On the eve (sorta) of the biggest day of the year for the advertising industry (OK, for commercials… we love to watch the Super Bowl commercials), I thought I’d share some thoughts on the common disconnect between advertising and the customer experience.

Or, as Robert Stephens, co-founder of Geek Squad has been known to say: Advertising is the tax you pay for being unremarkable.

Let’s start with a good definition of what advertising is. Entrepreneur magazine offers up this:

Advertising provides a direct line of communication to your existing and prospective customers about your product or service. The purpose of advertising is to:

·                     Make customers aware of your product or service;

·                     Convince customers that your company’s product or service is right for their needs;

·                     Create a desire for your product or service;

·                     Enhance the image of your company;

·                     Announce new products or services;

·                     Reinforce salespeople’s messages;

·                     Make customers take the next step (ask for more information, request a sample, place an order, and so on); and

·                     Draw customers to your business.

Hmmm… convince customers, create a desire, enhance the image…

Those all make me think, why not let the customer experience speak for itself? Or let your customers speak for you?

If companies spend more time focusing on designing and delivering a great customer experience, they’ll surely spend less money on advertising. Why, then, do companies spend millions on advertising every year? Why are their ad budgets and resources so hugely disproportionate (to CX strategy budgets) or so misplaced? Quick answer: advertising gets eyeballs and awareness, assuming people pay attention. And it’s tangible. It’s familiar. It’s measurable. It’s what we’ve always done.

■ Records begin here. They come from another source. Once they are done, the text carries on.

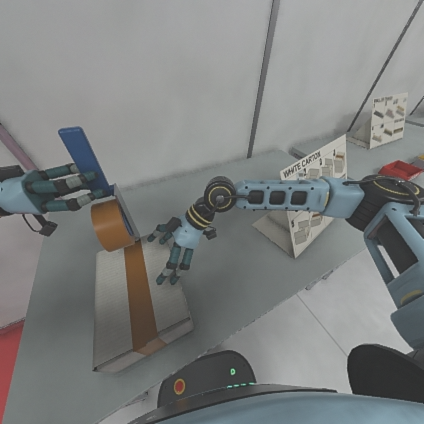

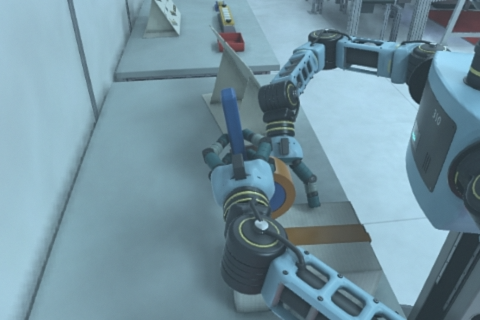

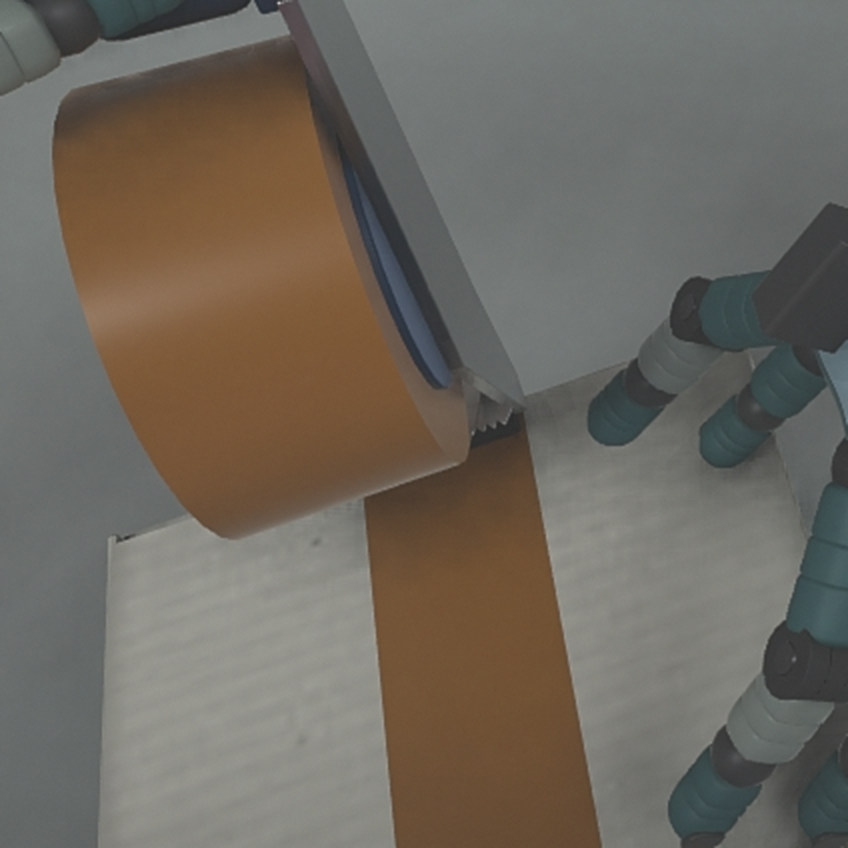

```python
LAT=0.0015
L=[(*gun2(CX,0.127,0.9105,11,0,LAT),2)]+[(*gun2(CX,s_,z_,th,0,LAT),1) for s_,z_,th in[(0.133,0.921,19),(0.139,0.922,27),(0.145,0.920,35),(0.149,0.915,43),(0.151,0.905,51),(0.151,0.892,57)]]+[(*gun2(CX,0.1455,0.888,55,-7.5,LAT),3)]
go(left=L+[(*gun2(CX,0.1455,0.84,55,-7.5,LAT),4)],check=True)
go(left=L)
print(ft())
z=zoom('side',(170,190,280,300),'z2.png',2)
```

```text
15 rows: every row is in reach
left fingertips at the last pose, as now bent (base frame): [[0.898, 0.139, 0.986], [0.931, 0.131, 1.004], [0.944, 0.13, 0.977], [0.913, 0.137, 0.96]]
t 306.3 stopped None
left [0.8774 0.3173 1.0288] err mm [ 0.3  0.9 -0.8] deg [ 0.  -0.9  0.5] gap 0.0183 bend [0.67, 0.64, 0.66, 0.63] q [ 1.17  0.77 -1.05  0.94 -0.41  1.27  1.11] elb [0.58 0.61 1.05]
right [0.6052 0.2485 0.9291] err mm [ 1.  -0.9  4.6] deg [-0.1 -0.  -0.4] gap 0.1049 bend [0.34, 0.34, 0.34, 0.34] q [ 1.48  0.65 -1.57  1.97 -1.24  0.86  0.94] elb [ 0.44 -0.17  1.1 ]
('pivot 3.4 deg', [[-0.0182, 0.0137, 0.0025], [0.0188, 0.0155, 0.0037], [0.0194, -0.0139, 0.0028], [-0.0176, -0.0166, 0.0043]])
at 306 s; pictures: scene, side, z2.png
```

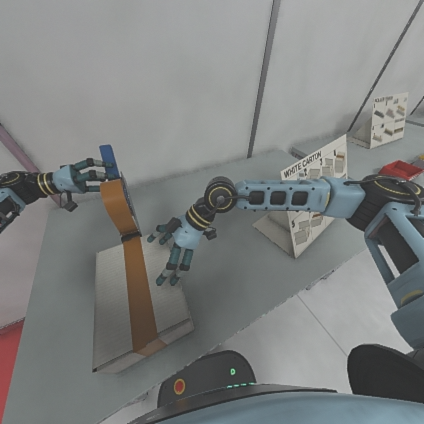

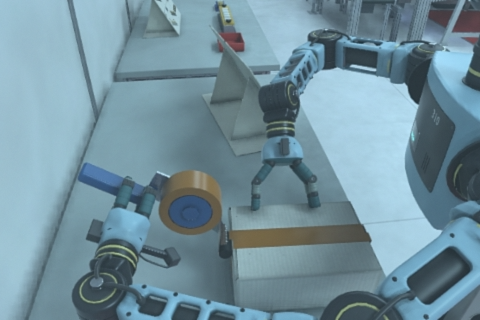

I hate that last statement. 

What does a great customer experience get you? Word of mouth. And that’s much more valuable and has a greater return on investment than advertising. According to Nielsen’s Global Trust in Advertising and Brand Messaging report, 84% of customers cite taking action on word-of-mouth recommendations, while 68% say they take action some of the time on TV ads.

Companies should reallocate funds from their advertising budget to the budget for improving the customer experience to see a greater impact on the bottom line.

Forget the advertising. If you’re seeing fewer customers, and year-over-year sales are down, take a good look inside. (And outside. What are your customers saying about the product and the experience?) Why on earth would you throw money at some huge ad campaign that will only result in even more dissatisfied customers in the end? Fix the experience. Make it great. If you’re doing remarkable things, then you don’t need to spend millions on commercials. Your brand speaks for itself. Or your customers speak for you. Or everyone in the industry talks about you. (Think Zappos, Amazon, Ritz-Carlton, Apple, etc.)

I think companies are slowly starting to get a clue that customer experience is important because I’ve recently seen and heard commercials that mention “the customer experience.” That doesn’t make it right or mean that they actually understand what that means; as a matter of fact, it makes me laugh. Don’t advertise it. Just do it. (Apologies.) Actions speak louder than words.

This video, aptly named “The Break Up,” reminded me of my post, How to Lose a Customer in 10 Days. It personifies advertising and what companies do to, well, lose customers. Have a look, and tell me you didn’t laugh or nod your head in agreement at some point during the video.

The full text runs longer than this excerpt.